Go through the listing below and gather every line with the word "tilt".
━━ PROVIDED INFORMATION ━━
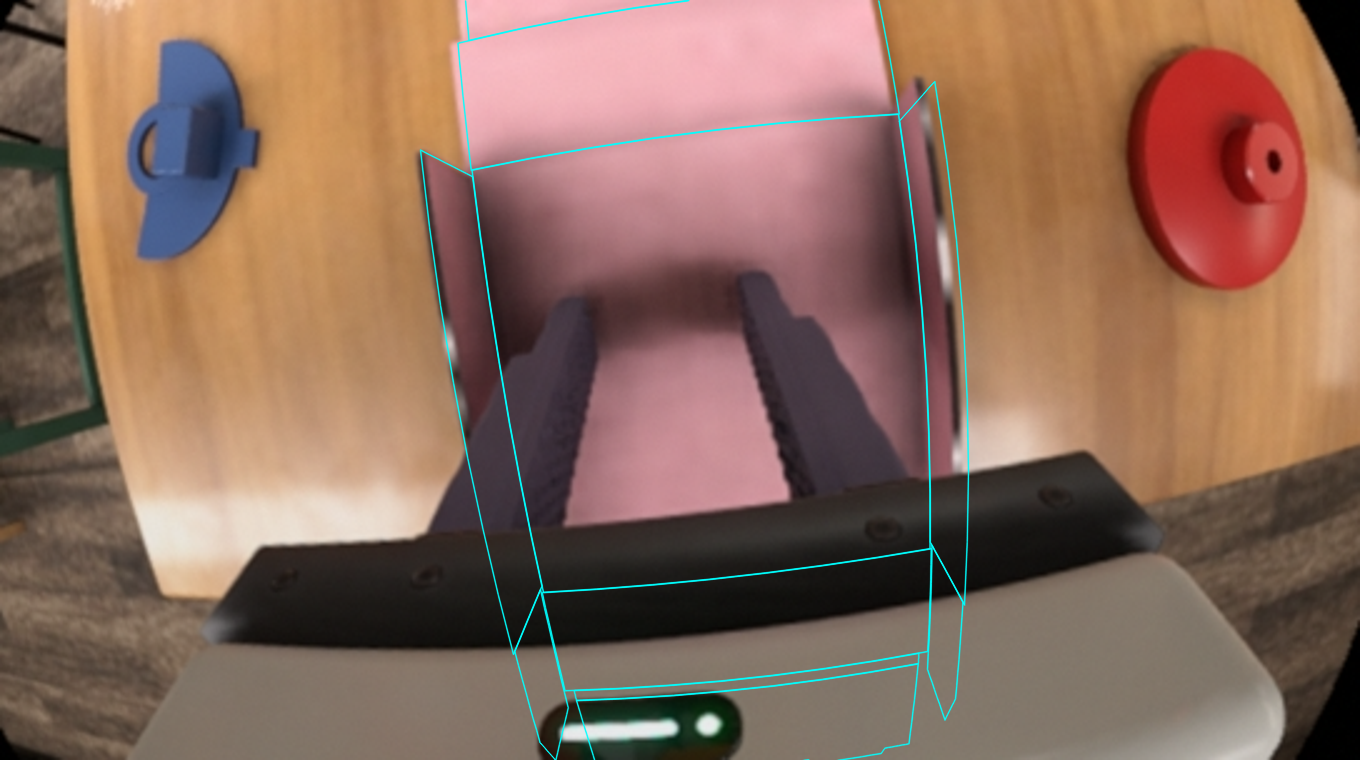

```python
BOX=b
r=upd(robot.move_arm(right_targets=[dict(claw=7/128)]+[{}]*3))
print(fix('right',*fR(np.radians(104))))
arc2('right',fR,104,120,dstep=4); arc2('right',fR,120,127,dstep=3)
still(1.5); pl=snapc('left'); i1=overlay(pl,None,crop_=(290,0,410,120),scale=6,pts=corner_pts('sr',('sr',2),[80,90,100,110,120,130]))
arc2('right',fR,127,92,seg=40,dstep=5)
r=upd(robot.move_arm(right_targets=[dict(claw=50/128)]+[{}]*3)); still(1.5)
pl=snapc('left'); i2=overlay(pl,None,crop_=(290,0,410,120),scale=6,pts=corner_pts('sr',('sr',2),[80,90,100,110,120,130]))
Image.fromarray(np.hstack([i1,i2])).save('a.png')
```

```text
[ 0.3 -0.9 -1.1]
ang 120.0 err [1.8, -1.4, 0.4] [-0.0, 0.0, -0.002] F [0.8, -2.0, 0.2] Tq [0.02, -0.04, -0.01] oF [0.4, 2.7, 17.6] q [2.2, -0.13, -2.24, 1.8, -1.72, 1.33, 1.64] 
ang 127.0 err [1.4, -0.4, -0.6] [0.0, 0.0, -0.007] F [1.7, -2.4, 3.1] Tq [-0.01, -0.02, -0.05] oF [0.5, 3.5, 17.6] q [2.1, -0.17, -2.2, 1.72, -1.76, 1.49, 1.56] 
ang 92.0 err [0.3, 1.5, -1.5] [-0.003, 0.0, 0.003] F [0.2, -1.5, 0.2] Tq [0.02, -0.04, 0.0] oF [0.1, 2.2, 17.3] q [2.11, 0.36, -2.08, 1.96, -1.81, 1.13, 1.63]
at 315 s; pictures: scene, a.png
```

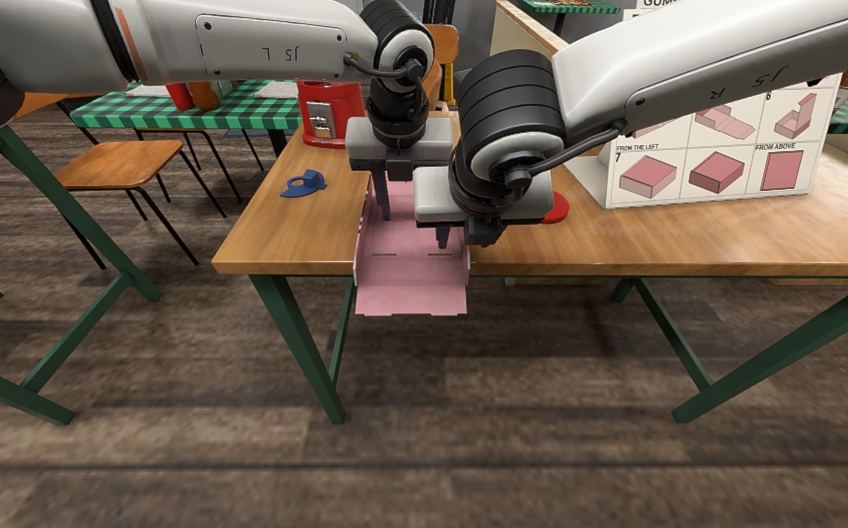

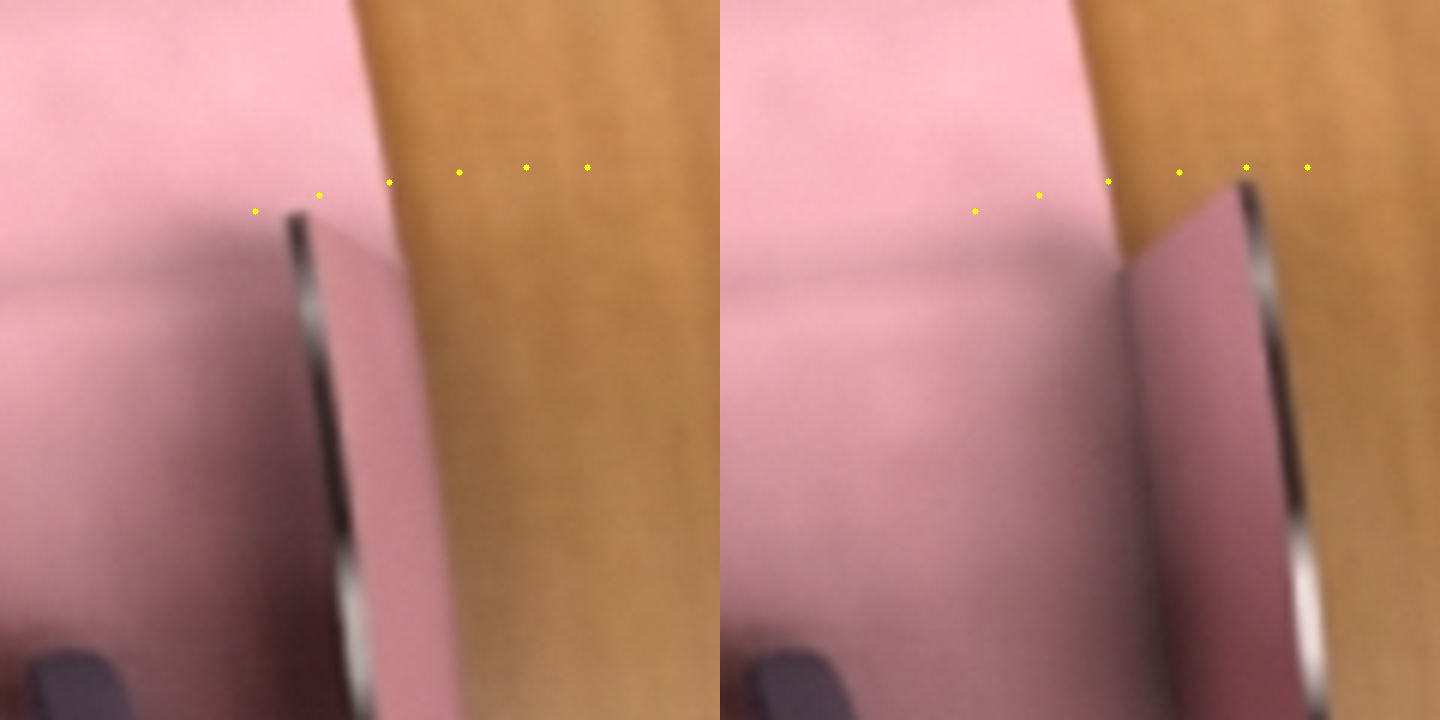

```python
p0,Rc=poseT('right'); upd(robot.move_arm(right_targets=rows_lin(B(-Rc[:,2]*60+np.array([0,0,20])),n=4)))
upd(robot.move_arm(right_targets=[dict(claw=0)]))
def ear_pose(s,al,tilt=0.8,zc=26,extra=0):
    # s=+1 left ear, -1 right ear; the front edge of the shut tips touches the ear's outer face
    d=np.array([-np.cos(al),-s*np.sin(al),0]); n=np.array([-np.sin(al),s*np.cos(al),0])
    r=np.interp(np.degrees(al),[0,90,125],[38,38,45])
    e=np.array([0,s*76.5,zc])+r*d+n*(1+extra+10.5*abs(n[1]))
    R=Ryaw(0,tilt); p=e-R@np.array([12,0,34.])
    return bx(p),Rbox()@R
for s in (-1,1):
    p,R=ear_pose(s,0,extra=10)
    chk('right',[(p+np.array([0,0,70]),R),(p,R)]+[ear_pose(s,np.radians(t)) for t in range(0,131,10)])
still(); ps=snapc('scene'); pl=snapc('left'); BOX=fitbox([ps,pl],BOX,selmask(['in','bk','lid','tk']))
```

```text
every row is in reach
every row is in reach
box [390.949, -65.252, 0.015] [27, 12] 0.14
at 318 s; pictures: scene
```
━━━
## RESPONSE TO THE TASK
def ear_pose(s,al,tilt=0.8,zc=26,extra=0):
    R=Ryaw(0,tilt); p=e-R@np.array([12,0,34.])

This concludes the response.